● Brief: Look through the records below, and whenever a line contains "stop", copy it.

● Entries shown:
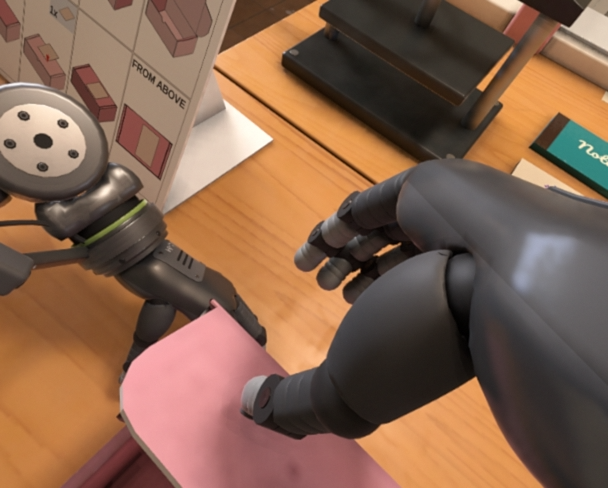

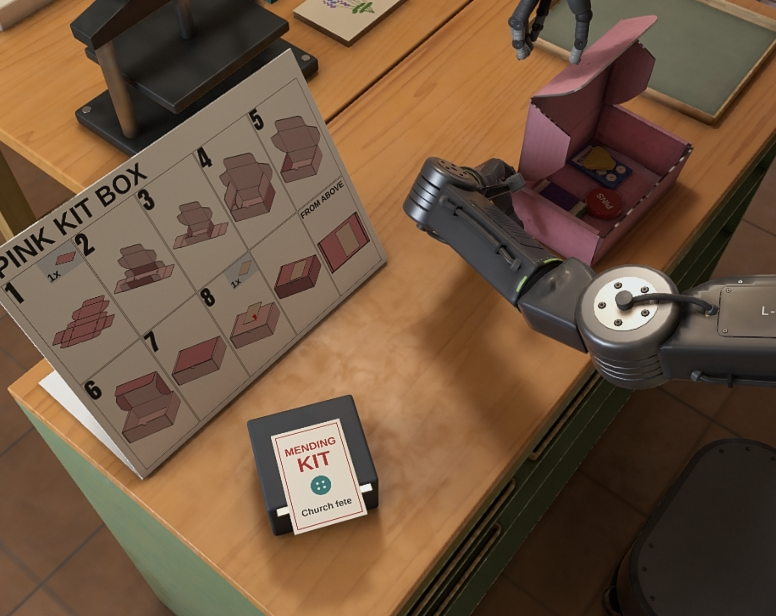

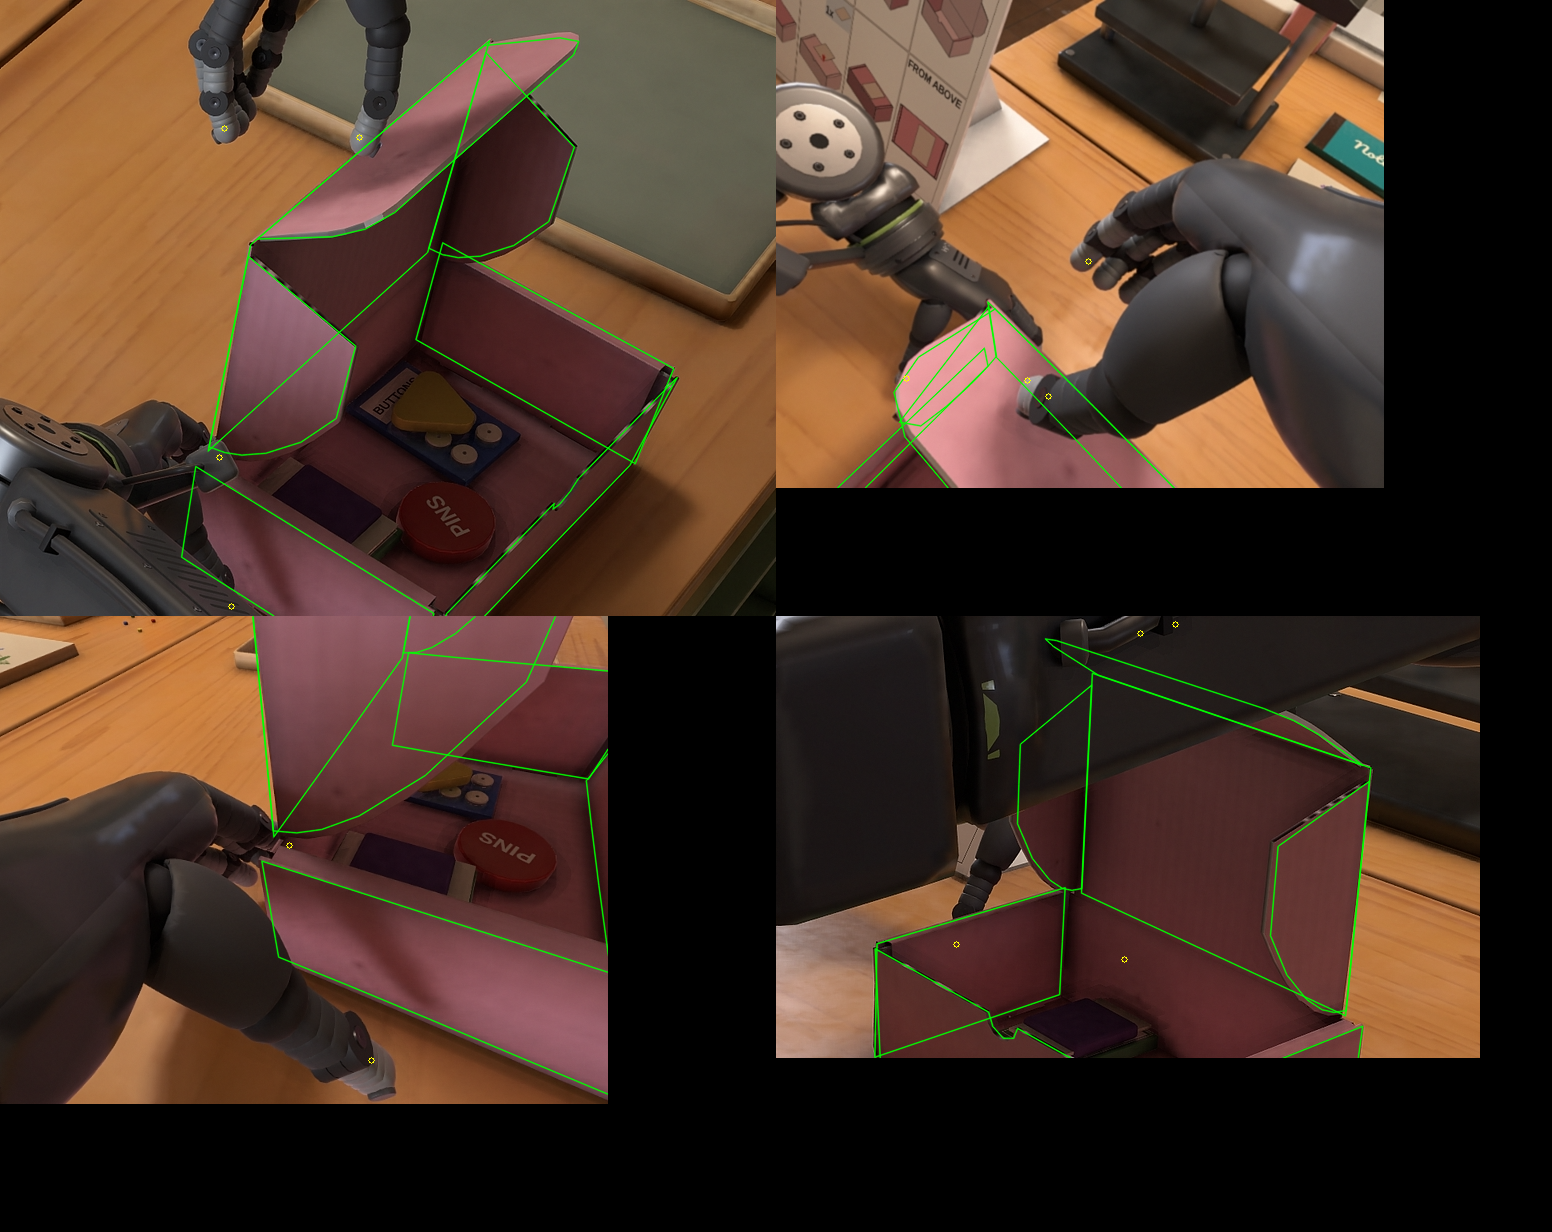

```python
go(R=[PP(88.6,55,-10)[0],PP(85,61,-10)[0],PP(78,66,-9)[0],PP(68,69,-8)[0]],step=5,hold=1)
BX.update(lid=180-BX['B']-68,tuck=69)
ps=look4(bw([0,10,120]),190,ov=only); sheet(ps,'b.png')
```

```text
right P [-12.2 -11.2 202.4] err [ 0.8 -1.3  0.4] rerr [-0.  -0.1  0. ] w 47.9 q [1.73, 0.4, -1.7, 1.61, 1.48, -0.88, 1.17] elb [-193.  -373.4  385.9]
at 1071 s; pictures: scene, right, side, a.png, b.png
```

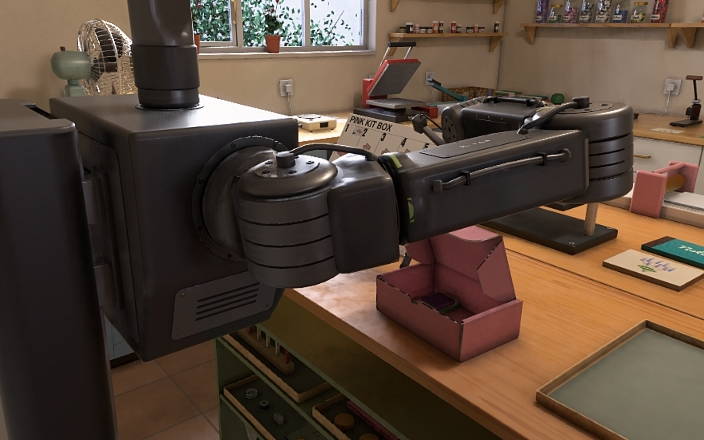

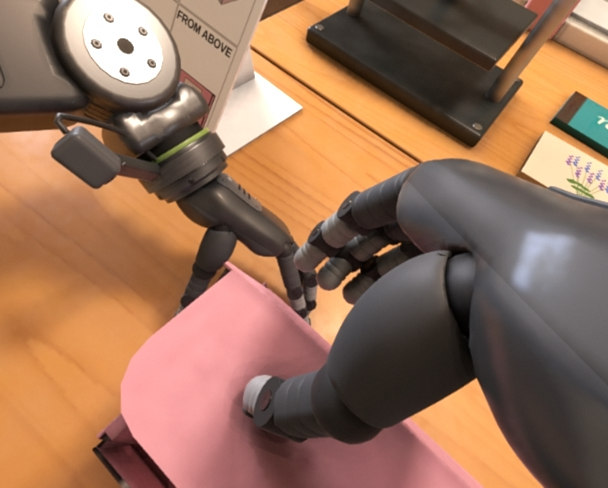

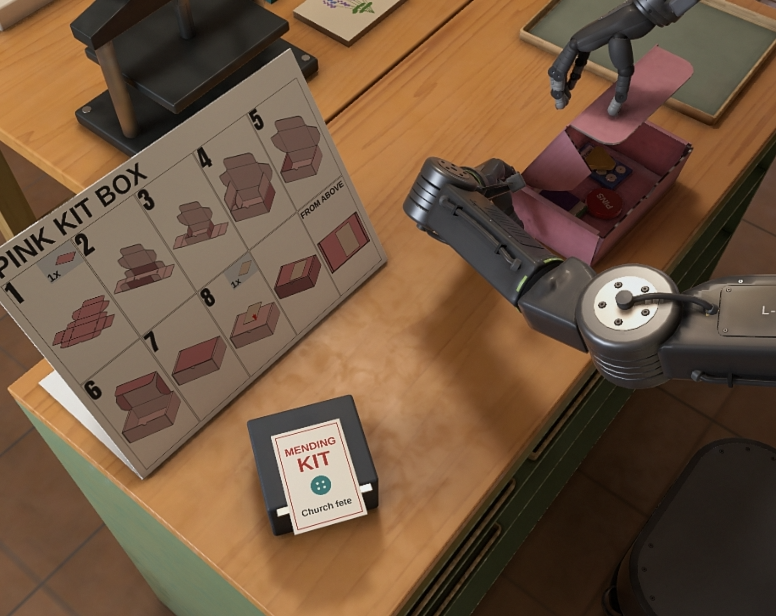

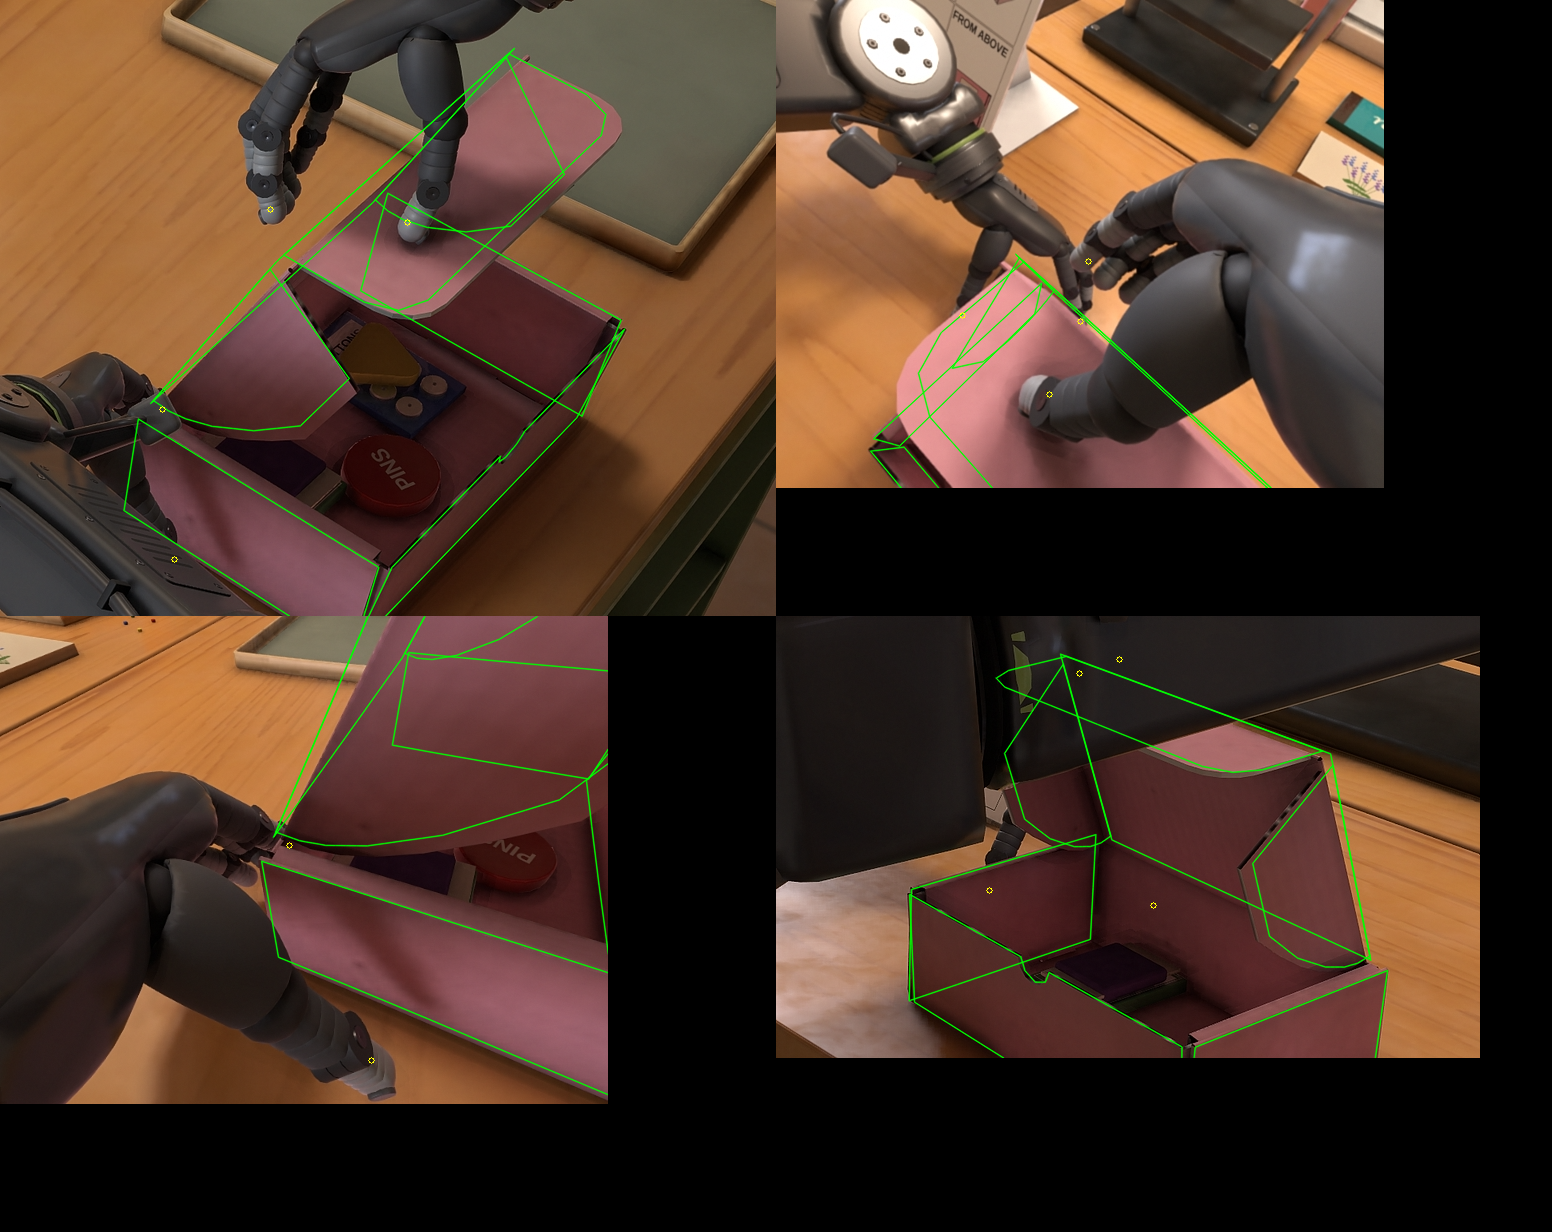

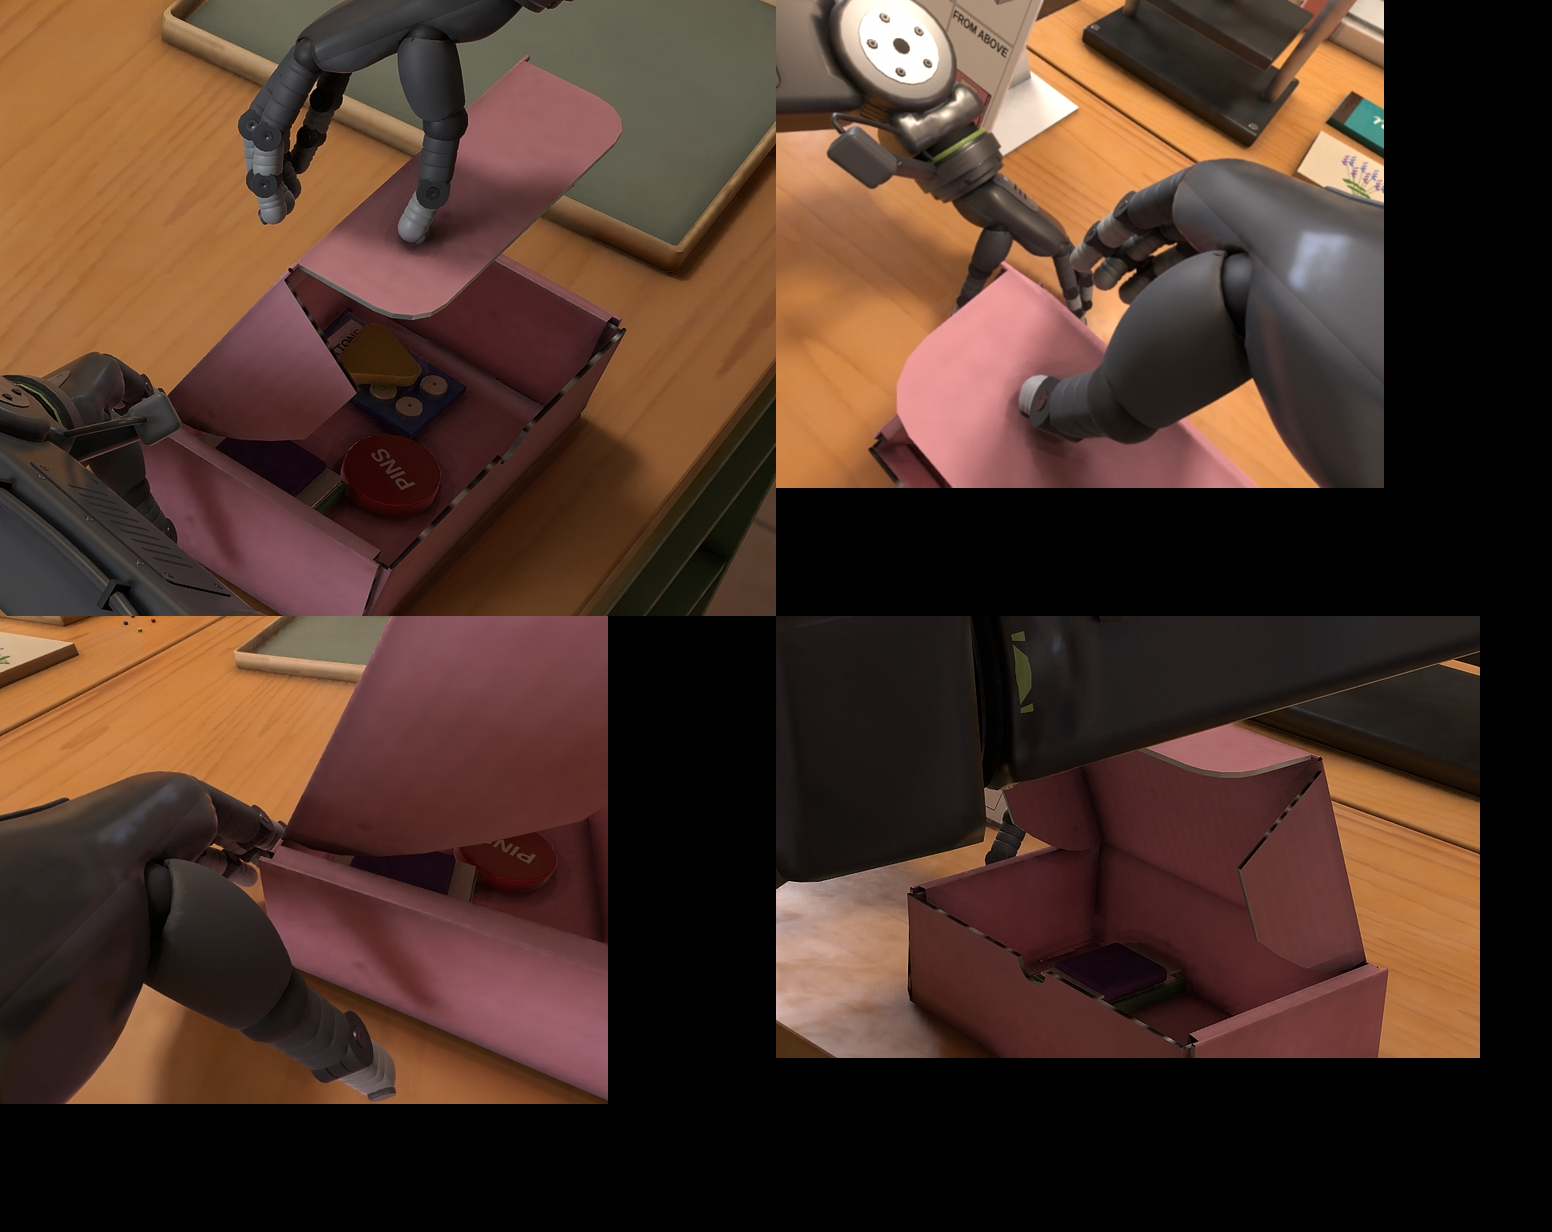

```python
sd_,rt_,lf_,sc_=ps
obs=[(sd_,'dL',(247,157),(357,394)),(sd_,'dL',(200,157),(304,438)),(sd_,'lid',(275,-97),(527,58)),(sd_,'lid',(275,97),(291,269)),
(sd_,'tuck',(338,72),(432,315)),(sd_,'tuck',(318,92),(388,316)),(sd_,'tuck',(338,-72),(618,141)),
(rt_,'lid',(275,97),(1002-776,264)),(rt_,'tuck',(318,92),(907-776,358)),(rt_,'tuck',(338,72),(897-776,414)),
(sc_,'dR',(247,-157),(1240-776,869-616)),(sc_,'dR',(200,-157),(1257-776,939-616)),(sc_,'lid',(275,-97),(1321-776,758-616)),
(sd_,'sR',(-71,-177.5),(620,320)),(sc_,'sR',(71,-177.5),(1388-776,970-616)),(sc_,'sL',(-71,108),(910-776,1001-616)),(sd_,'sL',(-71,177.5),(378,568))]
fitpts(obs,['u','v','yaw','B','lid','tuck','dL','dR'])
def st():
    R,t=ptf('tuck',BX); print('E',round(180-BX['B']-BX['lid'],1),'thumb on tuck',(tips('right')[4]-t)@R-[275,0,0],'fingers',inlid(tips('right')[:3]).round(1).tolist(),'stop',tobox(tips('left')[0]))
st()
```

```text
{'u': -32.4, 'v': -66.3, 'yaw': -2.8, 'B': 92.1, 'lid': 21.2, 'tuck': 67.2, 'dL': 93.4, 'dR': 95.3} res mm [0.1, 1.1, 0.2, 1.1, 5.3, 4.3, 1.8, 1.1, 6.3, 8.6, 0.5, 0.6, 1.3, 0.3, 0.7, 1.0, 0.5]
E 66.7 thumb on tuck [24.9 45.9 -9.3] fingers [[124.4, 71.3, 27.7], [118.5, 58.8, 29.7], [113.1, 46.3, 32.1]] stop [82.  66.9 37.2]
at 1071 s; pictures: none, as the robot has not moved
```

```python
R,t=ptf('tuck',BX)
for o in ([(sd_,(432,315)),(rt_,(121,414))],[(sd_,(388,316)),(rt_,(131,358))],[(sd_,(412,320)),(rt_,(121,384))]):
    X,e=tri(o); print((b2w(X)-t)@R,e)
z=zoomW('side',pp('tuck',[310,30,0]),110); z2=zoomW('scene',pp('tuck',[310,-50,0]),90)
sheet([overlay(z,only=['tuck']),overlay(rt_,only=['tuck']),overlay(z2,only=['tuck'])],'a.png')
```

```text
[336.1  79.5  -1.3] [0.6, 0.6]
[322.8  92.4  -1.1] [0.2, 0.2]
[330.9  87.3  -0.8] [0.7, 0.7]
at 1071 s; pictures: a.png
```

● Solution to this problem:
    R,t=ptf('tuck',BX); print('E',round(180-BX['B']-BX['lid'],1),'thumb on tuck',(tips('right')[4]-t)@R-[275,0,0],'fingers',inlid(tips('right')[:3]).round(1).tolist(),'stop',tobox(tips('left')[0]))
E 66.7 thumb on tuck [24.9 45.9 -9.3] fingers [[124.4, 71.3, 27.7], [118.5, 58.8, 29.7], [113.1, 46.3, 32.1]] stop [82.  66.9 37.2]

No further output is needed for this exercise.